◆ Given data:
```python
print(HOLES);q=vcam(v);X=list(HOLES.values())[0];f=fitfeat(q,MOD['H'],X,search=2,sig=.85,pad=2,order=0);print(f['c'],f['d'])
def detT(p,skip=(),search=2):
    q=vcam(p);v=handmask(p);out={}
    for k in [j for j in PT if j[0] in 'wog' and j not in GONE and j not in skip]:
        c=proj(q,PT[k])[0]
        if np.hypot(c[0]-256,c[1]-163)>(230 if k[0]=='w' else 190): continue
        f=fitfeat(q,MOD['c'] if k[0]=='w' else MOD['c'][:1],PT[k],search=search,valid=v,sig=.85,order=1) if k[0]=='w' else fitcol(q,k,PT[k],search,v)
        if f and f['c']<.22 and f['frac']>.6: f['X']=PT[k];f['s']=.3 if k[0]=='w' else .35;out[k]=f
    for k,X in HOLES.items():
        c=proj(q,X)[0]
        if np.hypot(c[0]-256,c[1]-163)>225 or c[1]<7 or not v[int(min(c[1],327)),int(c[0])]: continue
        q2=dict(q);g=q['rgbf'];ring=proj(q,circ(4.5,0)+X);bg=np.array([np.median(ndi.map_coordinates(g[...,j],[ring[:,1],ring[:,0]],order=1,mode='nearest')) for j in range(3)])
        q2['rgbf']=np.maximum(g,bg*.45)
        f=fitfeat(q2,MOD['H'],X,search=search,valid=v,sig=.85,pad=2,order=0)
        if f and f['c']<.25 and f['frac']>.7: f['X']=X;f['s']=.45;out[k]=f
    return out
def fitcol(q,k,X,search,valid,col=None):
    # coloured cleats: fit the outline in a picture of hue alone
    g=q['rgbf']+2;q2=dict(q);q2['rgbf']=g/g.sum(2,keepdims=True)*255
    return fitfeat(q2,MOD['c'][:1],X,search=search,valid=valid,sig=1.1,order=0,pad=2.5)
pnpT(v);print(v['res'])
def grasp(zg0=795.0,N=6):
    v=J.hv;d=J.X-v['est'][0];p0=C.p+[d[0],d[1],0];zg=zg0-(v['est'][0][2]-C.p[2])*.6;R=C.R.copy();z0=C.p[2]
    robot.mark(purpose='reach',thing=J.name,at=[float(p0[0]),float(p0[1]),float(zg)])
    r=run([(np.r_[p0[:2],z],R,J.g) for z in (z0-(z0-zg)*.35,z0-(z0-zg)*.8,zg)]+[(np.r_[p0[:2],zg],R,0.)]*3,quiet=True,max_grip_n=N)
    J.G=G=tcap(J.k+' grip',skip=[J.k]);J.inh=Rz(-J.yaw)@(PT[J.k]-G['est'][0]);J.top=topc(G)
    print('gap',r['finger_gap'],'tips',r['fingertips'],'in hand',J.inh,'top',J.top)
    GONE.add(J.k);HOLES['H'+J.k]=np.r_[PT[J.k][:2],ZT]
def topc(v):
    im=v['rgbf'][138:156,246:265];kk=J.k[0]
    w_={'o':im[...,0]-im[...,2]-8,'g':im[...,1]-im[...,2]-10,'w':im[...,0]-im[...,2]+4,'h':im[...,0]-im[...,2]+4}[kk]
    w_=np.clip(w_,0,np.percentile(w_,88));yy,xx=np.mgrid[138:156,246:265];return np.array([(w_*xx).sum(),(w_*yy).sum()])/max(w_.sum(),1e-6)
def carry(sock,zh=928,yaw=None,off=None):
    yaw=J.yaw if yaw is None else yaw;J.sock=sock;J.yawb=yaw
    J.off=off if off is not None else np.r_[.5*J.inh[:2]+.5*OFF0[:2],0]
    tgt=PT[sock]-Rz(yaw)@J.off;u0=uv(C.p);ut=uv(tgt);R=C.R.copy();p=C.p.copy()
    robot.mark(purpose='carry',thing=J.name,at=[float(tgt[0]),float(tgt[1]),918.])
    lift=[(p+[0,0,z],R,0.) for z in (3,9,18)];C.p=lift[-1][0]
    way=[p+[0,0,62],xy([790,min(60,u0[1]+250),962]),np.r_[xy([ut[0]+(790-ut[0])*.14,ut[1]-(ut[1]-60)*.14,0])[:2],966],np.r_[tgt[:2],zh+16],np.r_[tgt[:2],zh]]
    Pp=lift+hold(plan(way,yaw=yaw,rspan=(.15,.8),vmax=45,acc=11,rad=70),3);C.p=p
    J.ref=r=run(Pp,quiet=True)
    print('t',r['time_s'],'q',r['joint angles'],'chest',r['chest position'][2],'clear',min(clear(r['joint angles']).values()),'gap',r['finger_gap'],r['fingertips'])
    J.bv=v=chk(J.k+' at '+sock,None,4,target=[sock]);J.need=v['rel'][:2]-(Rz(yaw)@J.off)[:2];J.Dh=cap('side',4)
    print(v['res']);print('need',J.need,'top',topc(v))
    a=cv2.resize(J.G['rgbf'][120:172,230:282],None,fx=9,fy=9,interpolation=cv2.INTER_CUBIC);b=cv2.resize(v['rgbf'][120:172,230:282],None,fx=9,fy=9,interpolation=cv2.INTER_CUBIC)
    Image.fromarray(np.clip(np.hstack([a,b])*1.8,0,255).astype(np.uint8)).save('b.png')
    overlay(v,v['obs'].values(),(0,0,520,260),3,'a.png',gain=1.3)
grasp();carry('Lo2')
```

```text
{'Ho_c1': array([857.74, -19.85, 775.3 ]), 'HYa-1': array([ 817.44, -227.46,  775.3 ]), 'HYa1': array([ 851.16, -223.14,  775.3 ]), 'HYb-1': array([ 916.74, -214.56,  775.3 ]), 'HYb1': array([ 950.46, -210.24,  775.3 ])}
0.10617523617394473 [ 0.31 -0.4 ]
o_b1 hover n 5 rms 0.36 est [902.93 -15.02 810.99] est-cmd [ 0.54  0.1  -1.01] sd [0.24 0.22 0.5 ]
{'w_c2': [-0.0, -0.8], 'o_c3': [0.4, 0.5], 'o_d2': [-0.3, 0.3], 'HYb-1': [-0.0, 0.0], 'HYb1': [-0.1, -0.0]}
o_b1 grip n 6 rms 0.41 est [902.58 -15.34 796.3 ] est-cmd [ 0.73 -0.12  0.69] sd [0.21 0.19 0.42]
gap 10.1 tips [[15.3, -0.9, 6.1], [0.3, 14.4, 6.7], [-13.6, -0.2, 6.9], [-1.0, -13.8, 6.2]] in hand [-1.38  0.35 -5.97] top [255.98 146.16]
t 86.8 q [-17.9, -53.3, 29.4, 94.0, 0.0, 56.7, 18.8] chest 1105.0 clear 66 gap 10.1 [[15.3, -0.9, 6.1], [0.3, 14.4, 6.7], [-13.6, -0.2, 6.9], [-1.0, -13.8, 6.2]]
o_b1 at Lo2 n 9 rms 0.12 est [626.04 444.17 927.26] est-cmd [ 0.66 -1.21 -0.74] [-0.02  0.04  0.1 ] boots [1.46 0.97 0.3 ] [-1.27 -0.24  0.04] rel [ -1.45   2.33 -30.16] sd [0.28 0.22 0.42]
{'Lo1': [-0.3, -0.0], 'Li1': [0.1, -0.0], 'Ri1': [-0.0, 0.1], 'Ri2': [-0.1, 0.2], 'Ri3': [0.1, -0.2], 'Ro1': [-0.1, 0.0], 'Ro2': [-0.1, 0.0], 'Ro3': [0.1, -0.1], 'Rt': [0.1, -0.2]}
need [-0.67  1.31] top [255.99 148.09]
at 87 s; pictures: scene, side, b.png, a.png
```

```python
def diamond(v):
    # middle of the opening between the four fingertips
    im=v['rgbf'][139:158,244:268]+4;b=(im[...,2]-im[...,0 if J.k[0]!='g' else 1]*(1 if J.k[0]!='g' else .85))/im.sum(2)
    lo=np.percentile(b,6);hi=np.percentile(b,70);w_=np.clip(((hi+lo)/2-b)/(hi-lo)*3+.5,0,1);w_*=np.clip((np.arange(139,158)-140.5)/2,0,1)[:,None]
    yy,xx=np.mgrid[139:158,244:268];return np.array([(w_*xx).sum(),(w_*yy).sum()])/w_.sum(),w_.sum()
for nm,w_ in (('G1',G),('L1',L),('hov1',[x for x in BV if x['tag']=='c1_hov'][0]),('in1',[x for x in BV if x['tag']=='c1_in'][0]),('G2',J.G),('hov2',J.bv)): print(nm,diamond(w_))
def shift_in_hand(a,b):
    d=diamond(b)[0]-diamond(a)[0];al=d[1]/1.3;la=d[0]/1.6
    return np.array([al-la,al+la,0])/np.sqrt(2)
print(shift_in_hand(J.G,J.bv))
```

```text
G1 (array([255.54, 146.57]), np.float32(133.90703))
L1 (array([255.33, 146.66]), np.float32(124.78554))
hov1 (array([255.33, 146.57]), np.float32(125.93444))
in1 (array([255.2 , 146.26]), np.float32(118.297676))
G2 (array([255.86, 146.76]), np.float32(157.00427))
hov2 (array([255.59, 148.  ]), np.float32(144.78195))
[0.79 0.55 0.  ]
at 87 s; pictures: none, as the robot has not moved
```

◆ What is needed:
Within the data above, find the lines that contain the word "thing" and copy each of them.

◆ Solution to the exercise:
    robot.mark(purpose='reach',thing=J.name,at=[float(p0[0]),float(p0[1]),float(zg)])
    robot.mark(purpose='carry',thing=J.name,at=[float(tgt[0]),float(tgt[1]),918.])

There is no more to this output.